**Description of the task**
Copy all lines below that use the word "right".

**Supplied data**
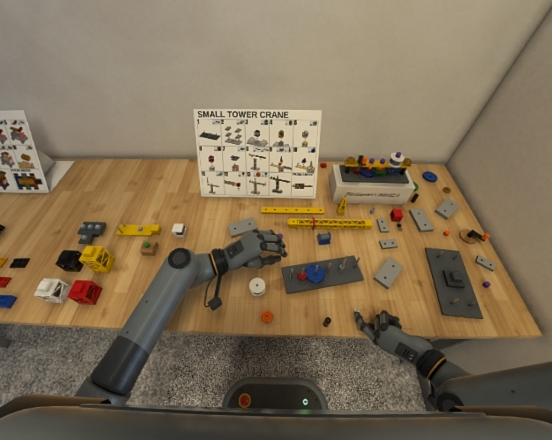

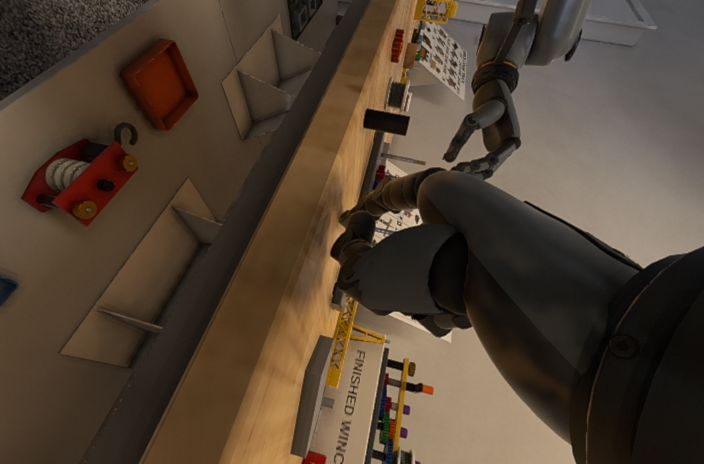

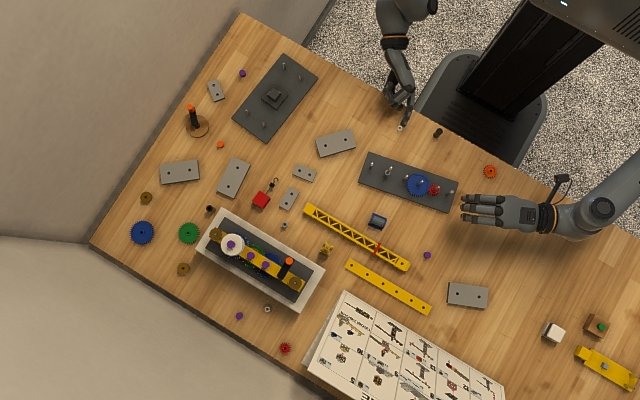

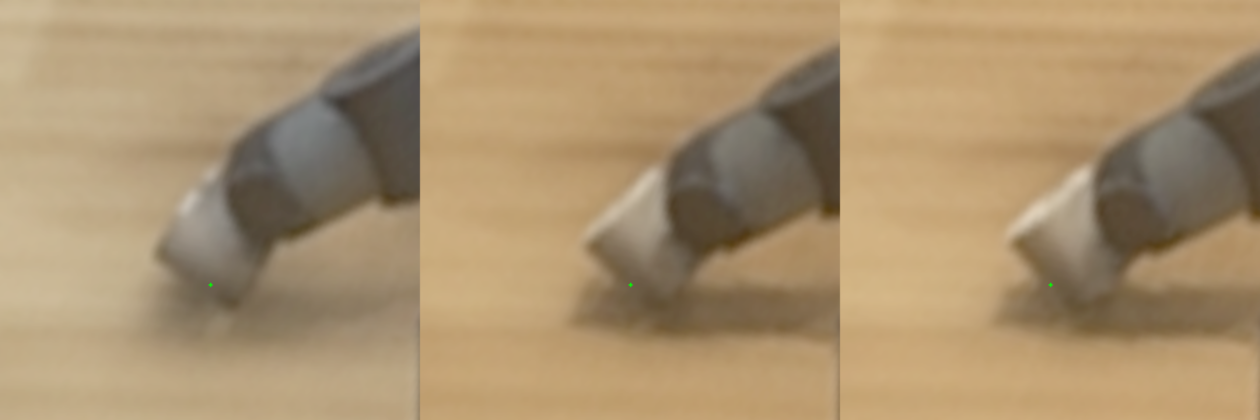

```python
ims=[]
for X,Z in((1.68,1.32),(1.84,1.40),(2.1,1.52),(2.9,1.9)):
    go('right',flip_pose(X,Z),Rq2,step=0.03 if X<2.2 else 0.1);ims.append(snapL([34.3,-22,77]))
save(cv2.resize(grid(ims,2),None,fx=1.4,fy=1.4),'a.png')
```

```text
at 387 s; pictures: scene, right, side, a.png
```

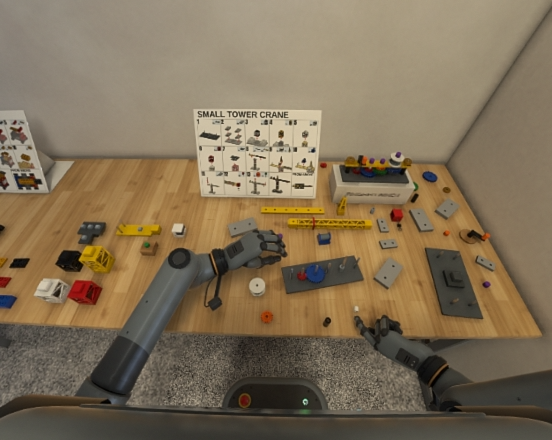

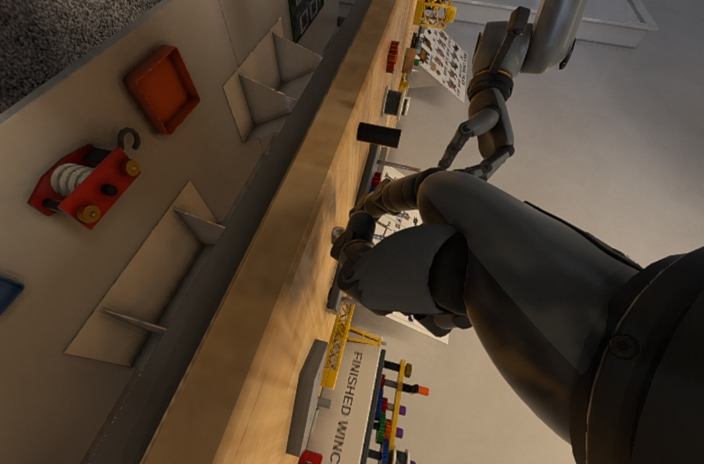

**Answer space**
    go('right',flip_pose(X,Z),Rq2,step=0.03 if X<2.2 else 0.1);ims.append(snapL([34.3,-22,77]))
at 387 s; pictures: scene, right, side, a.png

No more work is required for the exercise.